Last week we observed Equal Pay Day, a “holiday” created to dramatize the wage gap between what men and women earn.

Yet the real wage gap becomes much smaller when we factor in the choices that women make (college majors, fields of employment,  hours worked, etc.). And there is another big difference in the jobs that men and women take that is often overlooked: men generally work in more dangerous jobs. More men die on the job.

Mark Perry of the American Enterprise Institute has looked at the relative number of fatalities on the job and proposes “Equal Fatality Day.” Men die so much more frequently than women in workplace accidents that the Equal Fatality Day would next fall in 2030. Perry explains:

Last December, the Bureau of Labor Statistics (BLS) released final data on workplace fatalities in 2017, and a new “Equal Occupational Fatality Day” can now be calculated. As in previous years, the graphic above shows the significant gender disparity in workplace fatalities in 2017: 4,761 men died on the job (92.5% of the total) compared to only 386 women (7.5% of the total). The “gender occupational fatality gap” in 2017 was again considerable — more than 12 men died on the job for every woman who died while working.

Based on the BLS data for 2017 for workplace fatalities by gender (and assuming those figures will be approximately the same in 2018), the next “Equal Occupational Fatality Day” will occur more than 11 years from now ­­– on May 3, 2030. That date symbolizes how far into the future women will be able to continue working before they experience the same loss of life that men experienced in 2018 from work-related deaths. Because women tend to work in safer occupations than men on average, they have the advantage of being able to work for more than years longer than men before they experience the same number of male occupational fatalities in a single year.

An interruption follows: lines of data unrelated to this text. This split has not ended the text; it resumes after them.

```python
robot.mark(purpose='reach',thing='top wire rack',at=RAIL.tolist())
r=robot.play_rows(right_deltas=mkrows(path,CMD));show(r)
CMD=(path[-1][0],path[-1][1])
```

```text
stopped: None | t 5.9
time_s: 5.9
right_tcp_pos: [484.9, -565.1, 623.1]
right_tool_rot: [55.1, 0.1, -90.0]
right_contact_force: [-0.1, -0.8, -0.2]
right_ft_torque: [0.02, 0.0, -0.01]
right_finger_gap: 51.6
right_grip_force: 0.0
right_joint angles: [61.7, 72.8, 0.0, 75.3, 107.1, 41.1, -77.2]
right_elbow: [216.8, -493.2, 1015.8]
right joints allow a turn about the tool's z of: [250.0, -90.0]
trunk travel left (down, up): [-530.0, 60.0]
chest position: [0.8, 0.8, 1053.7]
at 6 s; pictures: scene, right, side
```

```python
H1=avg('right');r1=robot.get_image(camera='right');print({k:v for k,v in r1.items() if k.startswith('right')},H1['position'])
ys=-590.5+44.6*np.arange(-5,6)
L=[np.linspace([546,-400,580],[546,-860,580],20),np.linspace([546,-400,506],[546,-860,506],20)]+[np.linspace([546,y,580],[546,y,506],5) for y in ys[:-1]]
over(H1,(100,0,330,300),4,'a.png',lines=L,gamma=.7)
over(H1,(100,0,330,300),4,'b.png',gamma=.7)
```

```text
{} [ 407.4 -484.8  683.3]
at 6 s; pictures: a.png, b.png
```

Commenting on the Perry study, the editors of the Wall Street Journal note:

This increased risk no doubt shows up in men’s paychecks. Not all dangerous occupations, obviously, will get you rich. Logging workers average $42,340 a year. Still, that’s more than preschool and kindergarten teachers ($40,070), who are 98% female.

The broader point is that humanity is complicated. Millions of men and women make their own choices about which careers, jobs and family structures will work best for them. Who but a committed social engineer could demand that their median pay precisely match?